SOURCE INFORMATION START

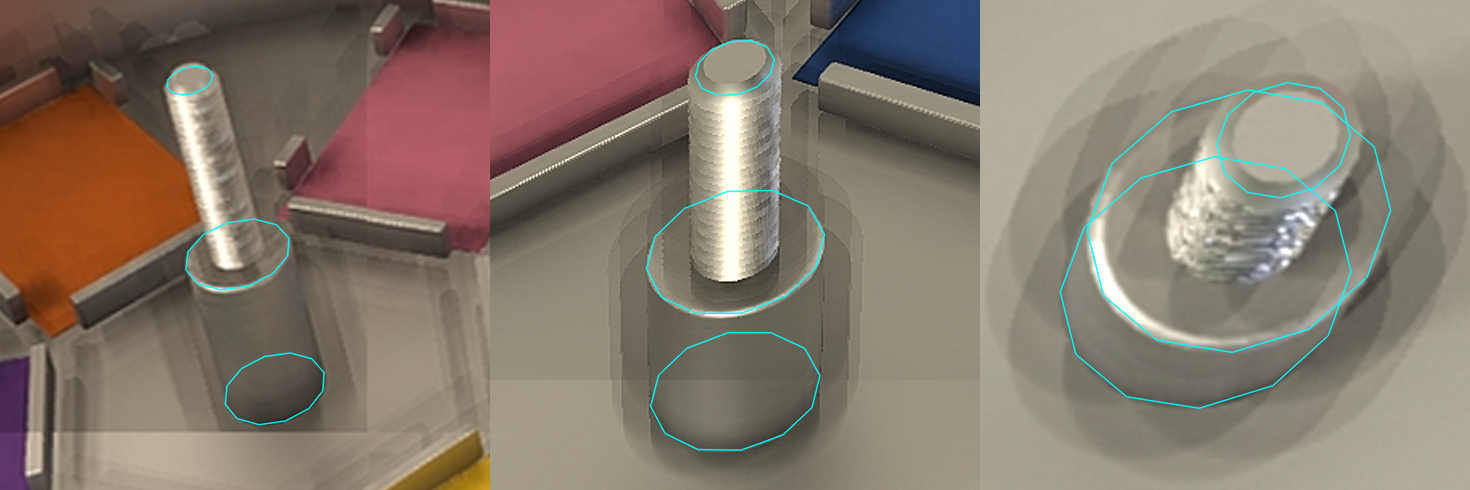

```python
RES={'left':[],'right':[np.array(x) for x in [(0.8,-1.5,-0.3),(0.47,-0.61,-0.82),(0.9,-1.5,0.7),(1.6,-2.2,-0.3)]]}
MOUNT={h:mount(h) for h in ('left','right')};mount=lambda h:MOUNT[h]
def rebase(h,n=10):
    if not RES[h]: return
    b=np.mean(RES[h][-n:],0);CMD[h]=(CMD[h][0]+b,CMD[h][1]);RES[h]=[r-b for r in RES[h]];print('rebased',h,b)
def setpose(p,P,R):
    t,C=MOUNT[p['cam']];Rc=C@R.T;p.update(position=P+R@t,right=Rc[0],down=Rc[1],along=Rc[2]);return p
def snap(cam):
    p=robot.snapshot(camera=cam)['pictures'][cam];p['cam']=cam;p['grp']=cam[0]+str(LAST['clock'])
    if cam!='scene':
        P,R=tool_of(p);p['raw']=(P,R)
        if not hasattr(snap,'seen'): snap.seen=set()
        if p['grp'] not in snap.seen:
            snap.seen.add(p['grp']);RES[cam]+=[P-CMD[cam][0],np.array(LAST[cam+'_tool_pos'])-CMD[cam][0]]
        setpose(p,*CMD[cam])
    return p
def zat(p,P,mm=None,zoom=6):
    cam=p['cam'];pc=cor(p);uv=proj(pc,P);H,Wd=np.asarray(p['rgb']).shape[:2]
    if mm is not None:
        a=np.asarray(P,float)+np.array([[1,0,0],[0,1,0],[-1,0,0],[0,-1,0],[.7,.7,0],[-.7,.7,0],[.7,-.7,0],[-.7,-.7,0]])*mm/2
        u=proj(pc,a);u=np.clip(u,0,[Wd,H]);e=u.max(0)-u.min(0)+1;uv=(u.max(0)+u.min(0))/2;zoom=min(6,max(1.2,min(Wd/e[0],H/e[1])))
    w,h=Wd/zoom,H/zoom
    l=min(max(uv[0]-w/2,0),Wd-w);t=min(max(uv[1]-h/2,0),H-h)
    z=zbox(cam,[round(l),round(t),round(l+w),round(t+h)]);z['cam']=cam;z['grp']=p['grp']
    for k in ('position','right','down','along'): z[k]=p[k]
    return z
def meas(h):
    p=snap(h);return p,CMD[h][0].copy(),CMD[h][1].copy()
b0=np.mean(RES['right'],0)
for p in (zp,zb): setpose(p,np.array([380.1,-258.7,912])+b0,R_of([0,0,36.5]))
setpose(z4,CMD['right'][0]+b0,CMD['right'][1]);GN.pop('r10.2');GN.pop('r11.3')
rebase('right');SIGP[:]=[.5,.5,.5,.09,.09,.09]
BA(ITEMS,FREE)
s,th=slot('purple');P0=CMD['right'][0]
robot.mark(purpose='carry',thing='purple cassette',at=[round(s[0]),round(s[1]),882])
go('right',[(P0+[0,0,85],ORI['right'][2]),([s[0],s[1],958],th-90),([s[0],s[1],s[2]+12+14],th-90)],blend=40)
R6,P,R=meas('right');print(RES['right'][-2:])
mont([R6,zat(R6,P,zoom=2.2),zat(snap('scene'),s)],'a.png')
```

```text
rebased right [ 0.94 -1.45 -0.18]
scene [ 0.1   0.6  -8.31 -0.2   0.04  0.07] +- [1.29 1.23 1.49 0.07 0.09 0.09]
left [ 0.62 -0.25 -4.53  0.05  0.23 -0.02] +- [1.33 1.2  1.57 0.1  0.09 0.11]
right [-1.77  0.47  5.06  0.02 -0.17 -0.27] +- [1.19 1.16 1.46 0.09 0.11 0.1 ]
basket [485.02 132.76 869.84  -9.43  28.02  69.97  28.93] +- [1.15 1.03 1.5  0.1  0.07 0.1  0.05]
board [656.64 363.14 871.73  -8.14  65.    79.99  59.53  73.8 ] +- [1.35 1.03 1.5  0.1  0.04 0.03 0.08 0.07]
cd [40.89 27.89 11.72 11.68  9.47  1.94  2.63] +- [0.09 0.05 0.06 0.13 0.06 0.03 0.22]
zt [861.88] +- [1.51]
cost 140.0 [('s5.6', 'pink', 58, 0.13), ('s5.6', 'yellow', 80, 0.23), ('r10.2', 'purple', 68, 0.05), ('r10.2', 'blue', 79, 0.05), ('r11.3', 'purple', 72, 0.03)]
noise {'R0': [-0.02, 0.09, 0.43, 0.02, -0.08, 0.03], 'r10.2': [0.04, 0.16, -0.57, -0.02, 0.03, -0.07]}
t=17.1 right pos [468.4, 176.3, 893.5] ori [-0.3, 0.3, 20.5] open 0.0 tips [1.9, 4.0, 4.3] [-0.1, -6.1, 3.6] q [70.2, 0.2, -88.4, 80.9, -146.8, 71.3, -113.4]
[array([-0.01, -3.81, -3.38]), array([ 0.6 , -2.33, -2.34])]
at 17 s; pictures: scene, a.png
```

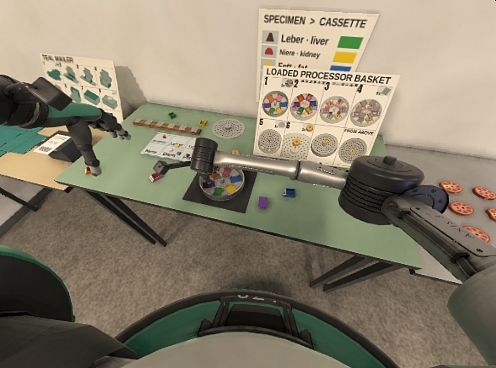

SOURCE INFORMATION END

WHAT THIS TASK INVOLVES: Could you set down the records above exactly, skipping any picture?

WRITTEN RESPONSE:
```python
RES={'left':[],'right':[np.array(x) for x in [(0.8,-1.5,-0.3),(0.47,-0.61,-0.82),(0.9,-1.5,0.7),(1.6,-2.2,-0.3)]]}
MOUNT={h:mount(h) for h in ('left','right')};mount=lambda h:MOUNT[h]
def rebase(h,n=10):
    if not RES[h]: return
    b=np.mean(RES[h][-n:],0);CMD[h]=(CMD[h][0]+b,CMD[h][1]);RES[h]=[r-b for r in RES[h]];print('rebased',h,b)
def setpose(p,P,R):
    t,C=MOUNT[p['cam']];Rc=C@R.T;p.update(position=P+R@t,right=Rc[0],down=Rc[1],along=Rc[2]);return p
def snap(cam):
    p=robot.snapshot(camera=cam)['pictures'][cam];p['cam']=cam;p['grp']=cam[0]+str(LAST['clock'])
    if cam!='scene':
        P,R=tool_of(p);p['raw']=(P,R)
        if not hasattr(snap,'seen'): snap.seen=set()
        if p['grp'] not in snap.seen:
            snap.seen.add(p['grp']);RES[cam]+=[P-CMD[cam][0],np.array(LAST[cam+'_tool_pos'])-CMD[cam][0]]
        setpose(p,*CMD[cam])
    return p
def zat(p,P,mm=None,zoom=6):
    cam=p['cam'];pc=cor(p);uv=proj(pc,P);H,Wd=np.asarray(p['rgb']).shape[:2]
    if mm is not None:
        a=np.asarray(P,float)+np.array([[1,0,0],[0,1,0],[-1,0,0],[0,-1,0],[.7,.7,0],[-.7,.7,0],[.7,-.7,0],[-.7,-.7,0]])*mm/2
        u=proj(pc,a);u=np.clip(u,0,[Wd,H]);e=u.max(0)-u.min(0)+1;uv=(u.max(0)+u.min(0))/2;zoom=min(6,max(1.2,min(Wd/e[0],H/e[1])))
    w,h=Wd/zoom,H/zoom
    l=min(max(uv[0]-w/2,0),Wd-w);t=min(max(uv[1]-h/2,0),H-h)
    z=zbox(cam,[round(l),round(t),round(l+w),round(t+h)]);z['cam']=cam;z['grp']=p['grp']
    for k in ('position','right','down','along'): z[k]=p[k]
    return z
def meas(h):
    p=snap(h);return p,CMD[h][0].copy(),CMD[h][1].copy()
b0=np.mean(RES['right'],0)
for p in (zp,zb): setpose(p,np.array([380.1,-258.7,912])+b0,R_of([0,0,36.5]))
setpose(z4,CMD['right'][0]+b0,CMD['right'][1]);GN.pop('r10.2');GN.pop('r11.3')
rebase('right');SIGP[:]=[.5,.5,.5,.09,.09,.09]
BA(ITEMS,FREE)
s,th=slot('purple');P0=CMD['right'][0]
robot.mark(purpose='carry',thing='purple cassette',at=[round(s[0]),round(s[1]),882])
go('right',[(P0+[0,0,85],ORI['right'][2]),([s[0],s[1],958],th-90),([s[0],s[1],s[2]+12+14],th-90)],blend=40)
R6,P,R=meas('right');print(RES['right'][-2:])
mont([R6,zat(R6,P,zoom=2.2),zat(snap('scene'),s)],'a.png')
```

```text
rebased right [ 0.94 -1.45 -0.18]
scene [ 0.1   0.6  -8.31 -0.2   0.04  0.07] +- [1.29 1.23 1.49 0.07 0.09 0.09]
left [ 0.62 -0.25 -4.53  0.05  0.23 -0.02] +- [1.33 1.2  1.57 0.1  0.09 0.11]
right [-1.77  0.47  5.06  0.02 -0.17 -0.27] +- [1.19 1.16 1.46 0.09 0.11 0.1 ]
basket [485.02 132.76 869.84  -9.43  28.02  69.97  28.93] +- [1.15 1.03 1.5  0.1  0.07 0.1  0.05]
board [656.64 363.14 871.73  -8.14  65.    79.99  59.53  73.8 ] +- [1.35 1.03 1.5  0.1  0.04 0.03 0.08 0.07]
cd [40.89 27.89 11.72 11.68  9.47  1.94  2.63] +- [0.09 0.05 0.06 0.13 0.06 0.03 0.22]
zt [861.88] +- [1.51]
cost 140.0 [('s5.6', 'pink', 58, 0.13), ('s5.6', 'yellow', 80, 0.23), ('r10.2', 'purple', 68, 0.05), ('r10.2', 'blue', 79, 0.05), ('r11.3', 'purple', 72, 0.03)]
noise {'R0': [-0.02, 0.09, 0.43, 0.02, -0.08, 0.03], 'r10.2': [0.04, 0.16, -0.57, -0.02, 0.03, -0.07]}
t=17.1 right pos [468.4, 176.3, 893.5] ori [-0.3, 0.3, 20.5] open 0.0 tips [1.9, 4.0, 4.3] [-0.1, -6.1, 3.6] q [70.2, 0.2, -88.4, 80.9, -146.8, 71.3, -113.4]
[array([-0.01, -3.81, -3.38]), array([ 0.6 , -2.33, -2.34])]
at 17 s; pictures: scene, a.png
```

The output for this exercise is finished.